Plus précisément, la plateforme PLEX (plateforme de communication du ministère de la Justice) est accessible aux magistrats et greffiers d’une part et aux avocats d’autre part. À date, PLEX est exclusivement utilisé pour les notifications émises par les juridictions et les délivrances des copies de procédure.

La mise en œuvre de PLEX fut un vrai succès avec 7 000 avocats inscrits à fin octobre 2021 depuis la mise en œuvre et une appropriation de l’outil assez rapide qui a permis notamment plus de 900 000 délivrances de procédures par voie dématérialisée en période de reprise d’activité à ce jour.

Parallèlement, les évènements depuis le 16 mars 2020 ont conduit le CNB à réinvestir le champ de la communication électronique pour permettre, en temps de crise comme en temps normal, d’opérer franchement un virage numérique de la communication entre les avocats et les juridictions.

C’est ainsi que la rédaction d’une convention de communication électronique pénale a été entreprise et signée le 5 février 2021 entre le Garde des Sceaux et le président du CNB.

Cette convention est nationale du fait de l’absence de territorialité de l’exercice de l’avocat et de la nécessité absolue que les modalités d’exercice de la CEP soient identiques sous tout le territoire.

L’objectif de fond est de permettre à terme aux avocats de pouvoir effectuer par la CEP toute demande, tout acte, tout dépôt de document, depuis le dépôt de plainte entre les mains du procureur de la République jusqu’à la requête en aménagement de peine afin de couvrir l’intégralité de la procédure pénale, en ce compris l’inscription de recours et les demandes et échanges en matière de contentieux de la liberté.

La signature d’une telle convention nécessitait des prérequis techniques, organisationnels et juridiques a minima, notamment des modifications textuelles décrétales (D. 590 N° Lexbase : L4542IYU et suivants du Code de procédure pénale) dans un premier temps, sans doute législatives par la suite.

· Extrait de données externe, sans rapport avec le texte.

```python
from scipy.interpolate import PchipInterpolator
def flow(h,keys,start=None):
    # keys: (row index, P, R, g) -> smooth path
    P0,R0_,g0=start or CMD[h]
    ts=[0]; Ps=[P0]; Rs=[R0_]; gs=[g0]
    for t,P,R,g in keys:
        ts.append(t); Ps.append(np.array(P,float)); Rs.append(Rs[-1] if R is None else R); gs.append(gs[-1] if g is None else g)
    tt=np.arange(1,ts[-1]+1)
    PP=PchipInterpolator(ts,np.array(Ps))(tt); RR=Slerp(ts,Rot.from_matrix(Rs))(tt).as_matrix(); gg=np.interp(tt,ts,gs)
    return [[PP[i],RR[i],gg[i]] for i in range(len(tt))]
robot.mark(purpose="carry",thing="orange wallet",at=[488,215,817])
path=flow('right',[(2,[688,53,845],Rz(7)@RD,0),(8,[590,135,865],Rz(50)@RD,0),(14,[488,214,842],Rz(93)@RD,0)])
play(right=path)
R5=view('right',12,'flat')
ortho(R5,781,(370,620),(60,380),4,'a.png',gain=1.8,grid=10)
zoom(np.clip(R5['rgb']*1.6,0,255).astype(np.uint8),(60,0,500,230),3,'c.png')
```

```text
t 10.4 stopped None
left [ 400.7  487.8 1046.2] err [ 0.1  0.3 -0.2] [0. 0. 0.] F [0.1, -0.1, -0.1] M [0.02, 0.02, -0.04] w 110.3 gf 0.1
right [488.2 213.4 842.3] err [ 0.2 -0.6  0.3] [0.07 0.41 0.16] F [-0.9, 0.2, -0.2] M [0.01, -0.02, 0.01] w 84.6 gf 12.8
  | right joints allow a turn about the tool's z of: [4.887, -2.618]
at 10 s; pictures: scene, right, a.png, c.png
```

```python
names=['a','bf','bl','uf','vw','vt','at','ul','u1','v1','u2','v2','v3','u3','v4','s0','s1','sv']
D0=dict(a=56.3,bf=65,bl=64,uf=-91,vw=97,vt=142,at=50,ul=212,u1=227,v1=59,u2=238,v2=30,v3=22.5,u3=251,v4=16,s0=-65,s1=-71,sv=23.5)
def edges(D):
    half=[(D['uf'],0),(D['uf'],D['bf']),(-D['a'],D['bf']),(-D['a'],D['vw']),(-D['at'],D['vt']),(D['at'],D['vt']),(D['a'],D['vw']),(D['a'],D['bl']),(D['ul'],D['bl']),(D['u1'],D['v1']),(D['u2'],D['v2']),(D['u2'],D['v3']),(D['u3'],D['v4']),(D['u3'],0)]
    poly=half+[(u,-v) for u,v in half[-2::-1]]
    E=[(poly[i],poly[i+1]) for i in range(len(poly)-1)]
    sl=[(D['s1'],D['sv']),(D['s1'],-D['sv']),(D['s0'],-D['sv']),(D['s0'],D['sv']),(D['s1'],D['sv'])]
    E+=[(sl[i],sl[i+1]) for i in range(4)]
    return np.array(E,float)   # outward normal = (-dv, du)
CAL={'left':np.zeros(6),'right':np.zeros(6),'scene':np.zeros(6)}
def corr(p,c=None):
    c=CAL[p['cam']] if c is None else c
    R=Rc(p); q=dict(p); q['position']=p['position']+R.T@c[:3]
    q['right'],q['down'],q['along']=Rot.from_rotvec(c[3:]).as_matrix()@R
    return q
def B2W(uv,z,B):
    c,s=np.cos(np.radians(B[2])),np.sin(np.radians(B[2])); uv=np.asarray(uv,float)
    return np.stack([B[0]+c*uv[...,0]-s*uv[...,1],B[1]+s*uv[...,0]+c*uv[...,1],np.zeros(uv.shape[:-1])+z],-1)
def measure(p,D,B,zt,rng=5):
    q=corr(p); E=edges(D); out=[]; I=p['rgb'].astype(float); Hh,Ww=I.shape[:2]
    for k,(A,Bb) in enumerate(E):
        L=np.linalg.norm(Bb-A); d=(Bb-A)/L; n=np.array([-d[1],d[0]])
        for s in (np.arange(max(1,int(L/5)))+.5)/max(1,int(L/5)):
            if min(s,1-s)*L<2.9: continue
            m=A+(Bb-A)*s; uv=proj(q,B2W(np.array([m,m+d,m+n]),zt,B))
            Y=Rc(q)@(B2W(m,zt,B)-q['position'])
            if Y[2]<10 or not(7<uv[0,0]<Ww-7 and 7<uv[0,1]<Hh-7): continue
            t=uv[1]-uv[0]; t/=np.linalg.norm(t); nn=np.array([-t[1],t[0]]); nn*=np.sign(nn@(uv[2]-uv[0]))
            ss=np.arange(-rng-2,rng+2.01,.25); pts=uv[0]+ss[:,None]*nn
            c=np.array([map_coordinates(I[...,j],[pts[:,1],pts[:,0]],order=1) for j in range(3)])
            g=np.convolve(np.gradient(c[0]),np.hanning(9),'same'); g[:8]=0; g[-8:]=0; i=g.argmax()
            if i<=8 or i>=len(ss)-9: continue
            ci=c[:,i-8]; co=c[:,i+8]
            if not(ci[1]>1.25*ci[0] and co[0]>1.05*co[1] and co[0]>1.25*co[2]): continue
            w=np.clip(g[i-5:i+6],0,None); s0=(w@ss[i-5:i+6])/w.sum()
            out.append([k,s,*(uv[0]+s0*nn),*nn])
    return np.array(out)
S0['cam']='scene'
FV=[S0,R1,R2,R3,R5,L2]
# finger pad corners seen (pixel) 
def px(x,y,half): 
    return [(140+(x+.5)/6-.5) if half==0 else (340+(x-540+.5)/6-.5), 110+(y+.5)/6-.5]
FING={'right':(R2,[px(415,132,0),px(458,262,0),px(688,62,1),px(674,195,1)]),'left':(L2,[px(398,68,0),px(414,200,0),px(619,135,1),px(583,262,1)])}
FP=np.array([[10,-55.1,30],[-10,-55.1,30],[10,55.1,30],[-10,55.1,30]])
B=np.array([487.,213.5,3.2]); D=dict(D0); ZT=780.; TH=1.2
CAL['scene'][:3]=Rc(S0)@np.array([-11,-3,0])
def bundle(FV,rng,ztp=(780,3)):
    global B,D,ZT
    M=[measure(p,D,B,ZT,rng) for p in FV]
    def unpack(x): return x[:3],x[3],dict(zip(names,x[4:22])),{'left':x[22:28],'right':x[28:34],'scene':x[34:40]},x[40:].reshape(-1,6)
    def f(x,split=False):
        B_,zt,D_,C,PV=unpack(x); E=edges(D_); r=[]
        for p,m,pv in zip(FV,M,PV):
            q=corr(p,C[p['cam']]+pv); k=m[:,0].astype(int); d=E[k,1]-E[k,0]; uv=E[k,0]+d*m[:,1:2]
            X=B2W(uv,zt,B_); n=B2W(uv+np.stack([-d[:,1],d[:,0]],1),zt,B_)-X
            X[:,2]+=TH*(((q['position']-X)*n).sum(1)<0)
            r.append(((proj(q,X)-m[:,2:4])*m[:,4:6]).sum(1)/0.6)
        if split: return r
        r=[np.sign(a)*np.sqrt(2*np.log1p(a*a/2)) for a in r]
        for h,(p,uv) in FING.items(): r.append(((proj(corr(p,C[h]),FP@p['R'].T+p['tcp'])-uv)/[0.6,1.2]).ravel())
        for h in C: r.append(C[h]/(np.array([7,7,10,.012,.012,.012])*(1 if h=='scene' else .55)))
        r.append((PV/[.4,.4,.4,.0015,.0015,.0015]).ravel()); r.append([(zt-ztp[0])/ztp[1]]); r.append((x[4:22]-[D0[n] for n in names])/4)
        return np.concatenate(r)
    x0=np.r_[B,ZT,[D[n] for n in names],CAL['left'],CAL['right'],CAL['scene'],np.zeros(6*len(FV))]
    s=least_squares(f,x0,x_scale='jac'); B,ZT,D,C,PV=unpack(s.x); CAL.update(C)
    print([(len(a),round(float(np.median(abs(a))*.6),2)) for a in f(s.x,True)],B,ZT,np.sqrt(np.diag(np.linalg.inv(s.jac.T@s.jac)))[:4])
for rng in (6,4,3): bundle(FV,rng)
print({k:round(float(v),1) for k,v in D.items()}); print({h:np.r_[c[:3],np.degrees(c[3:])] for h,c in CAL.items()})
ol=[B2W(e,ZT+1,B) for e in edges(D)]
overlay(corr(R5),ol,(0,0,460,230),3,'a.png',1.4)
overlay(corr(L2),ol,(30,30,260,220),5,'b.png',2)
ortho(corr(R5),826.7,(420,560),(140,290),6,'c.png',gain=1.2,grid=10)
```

Les intervenants de la chancellerie (direction PPN, DSJ et DACG notamment) et les membres du groupe de travail côté CNB se sont accordés sur le fond de la convention et sur les modifications textuelles pré requises.

Dans un premier temps, le périmètre de la convention recouvre la rédaction actuelle de l’article D. 591 du Code de procédure pénale en excluant toute territorialité.

Afin d’éviter d’avoir à modifier le texte de la convention, les rédacteurs, côté ministère comme côté CNB, ont privilégié des renvois aux textes applicables.

L’évolution probable, au cours des trois prochaines années, de l’article D. 591 du Code de procédure pénale devrait permettre d’élargir le périmètre des actes soumis à la CEP, notamment pour inclure dans le périmètre de la convention le contentieux de la liberté, les voies de recours et le post sentenciel.

Sur ces trois derniers points, l’état des discussions est encourageant.

À terme, l’ambition des parties est de permettre à l’avocat comme à la juridiction de pouvoir échanger par voie électronique dans tous les domaines du droit pénal.

Une phase transitoire faisant coexister les deux types de communication (actuelle d’une part et électronique d’autre part) est prévue sur une période qui devra être la plus brève possible pour accélérer le changement de culture des acteurs. Un délai de deux années doit permettre à minima un investissement des acteurs dans la numérisation de la communication, soit un basculement numérique à la fin de l’année 2023.

 

[1] Gazette du Palais, 2 juin 2020, p. 5

[2] Interview réalisée par le ministère de la Justice – SG – DICOM – D. Arnaud, Dématérialisation de la procédure pénale, 2 décembre 2020 [en ligne].